There were no obvious anomalies in my results but it is likely that not all of the results are entirely accurate because of the fact that the bubbles of oxygen gas produced by the decomposition of hydrogen peroxide travelled into the burette in volumes of up to 4cm3 at a time. This meant that if a gas bubble with a volume of 4cm3 reached the top of the water in the burette at 29 seconds in the first test, but 3 seconds in the second, the results produced would be extremely different as the volumes would be recorded on either side of the 30second mark. This is the reason why, for example, the third test of 20 oC appears to produce oxygen so much slower than the other two tests for that temperature, the bubbles in this experiment were just a bit slower than those in the other two experiments.

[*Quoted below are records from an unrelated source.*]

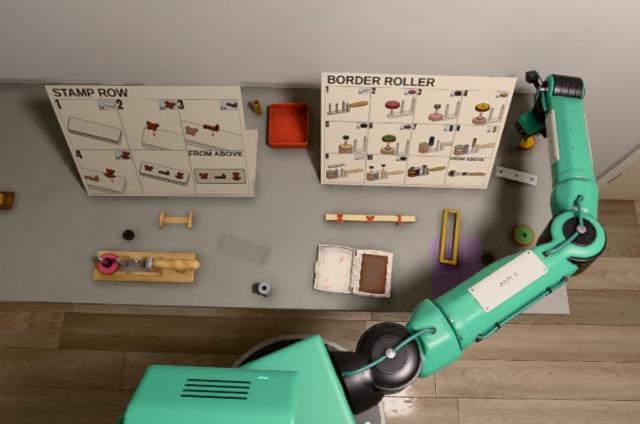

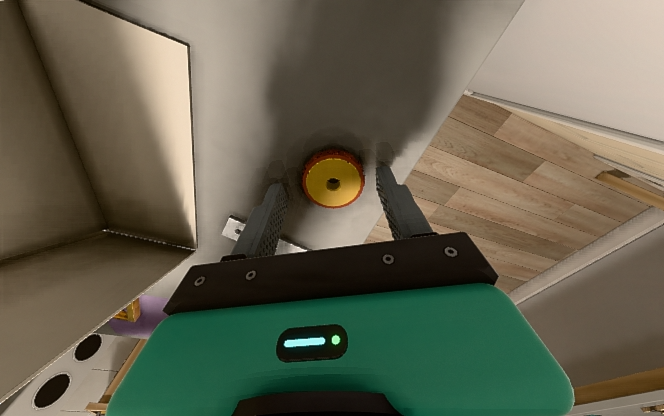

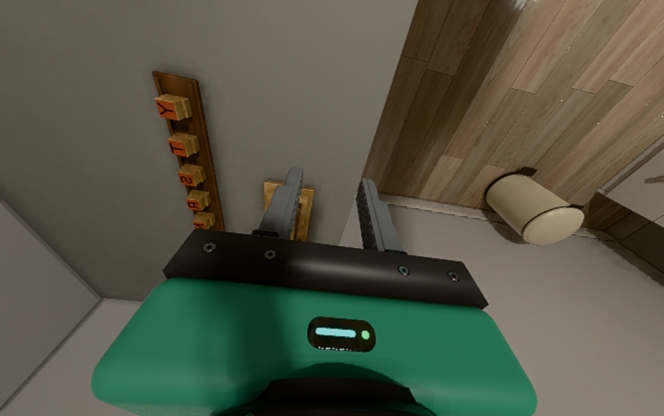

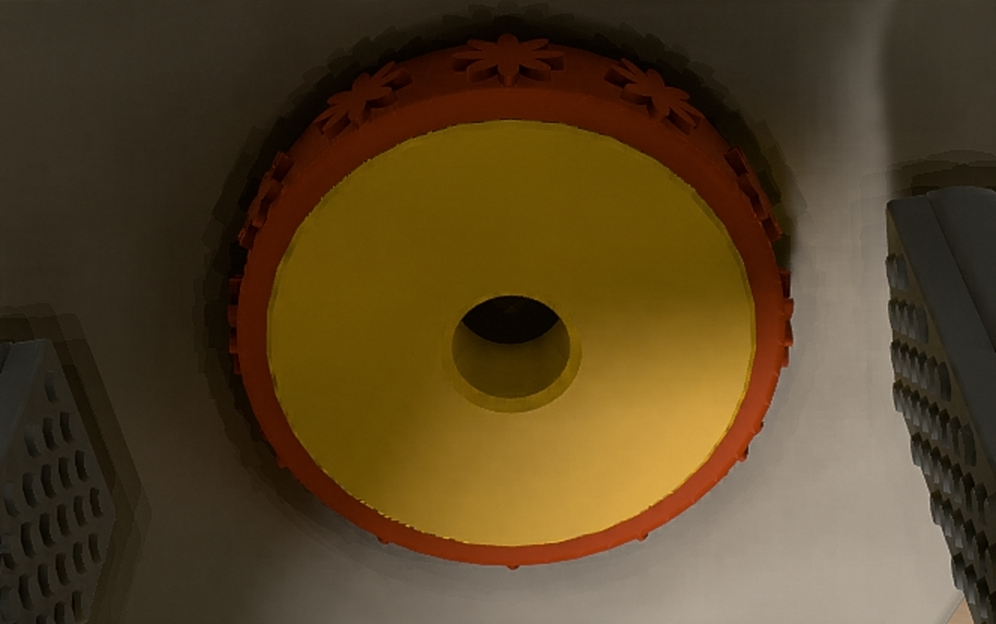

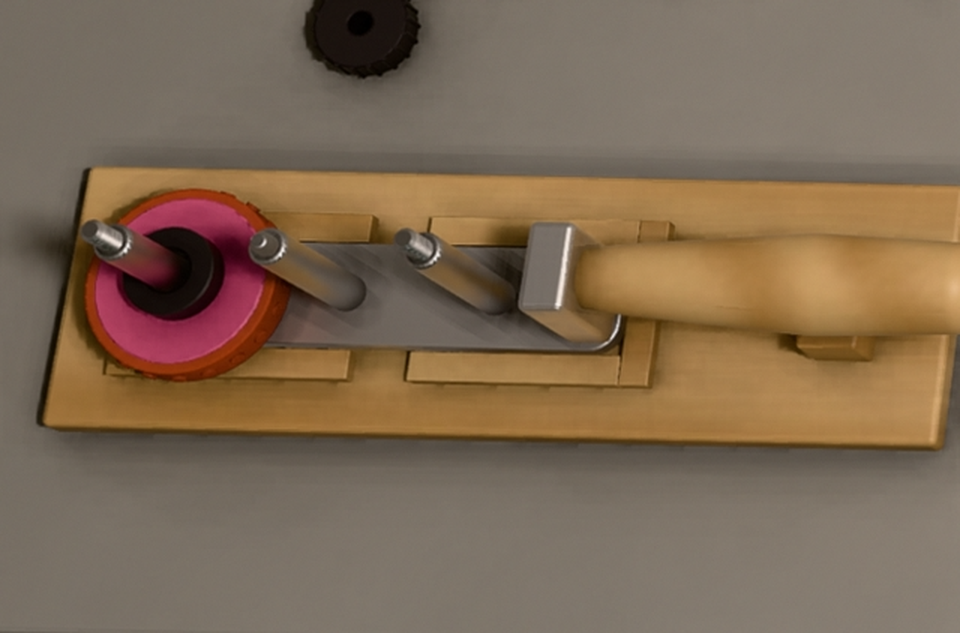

The one significant fault in my experiment was the fact that I did not plan to test the activity of the enzyme catalase in conditions over 50oC. My method did not allow for the fact that however long the potato was left in the water bath, it was not necessarily going to reach the same temperature as the water itself. It is the likely that the catalase enzyme in the 50oC water bath only reached temperatures of around 45oC and so was working at its optimum rate as opposed at a temperature where a large number of the enzymes had denatured. If the actual temperature of the enzymes in the potato had reached 50oC then my predicted decrease in the rate of the decomposition of hydrogen peroxide would have been seen. If I had the chance to carry out my experiment again, I would continue testing the activity of catalase to at least 60oC to ensure that my prediction was in fact correct. I have also learnt since carrying out my experiment, that using a buffer in the mixture of potato and hydrogen peroxide would have helped to keep the pH of the conditions the same in every experiment. The rest of my planned procedure was suitable for the investigation.
If I had time to extend my investigation further, I would like to investigate the optimum working temperatures of other enzymes, not just catalase. I would also be interested to see what affect changing the concentration of the hydrogen peroxide would have on the rate at which it decomposes with an equal mass and surface area of potato (exposed catalase).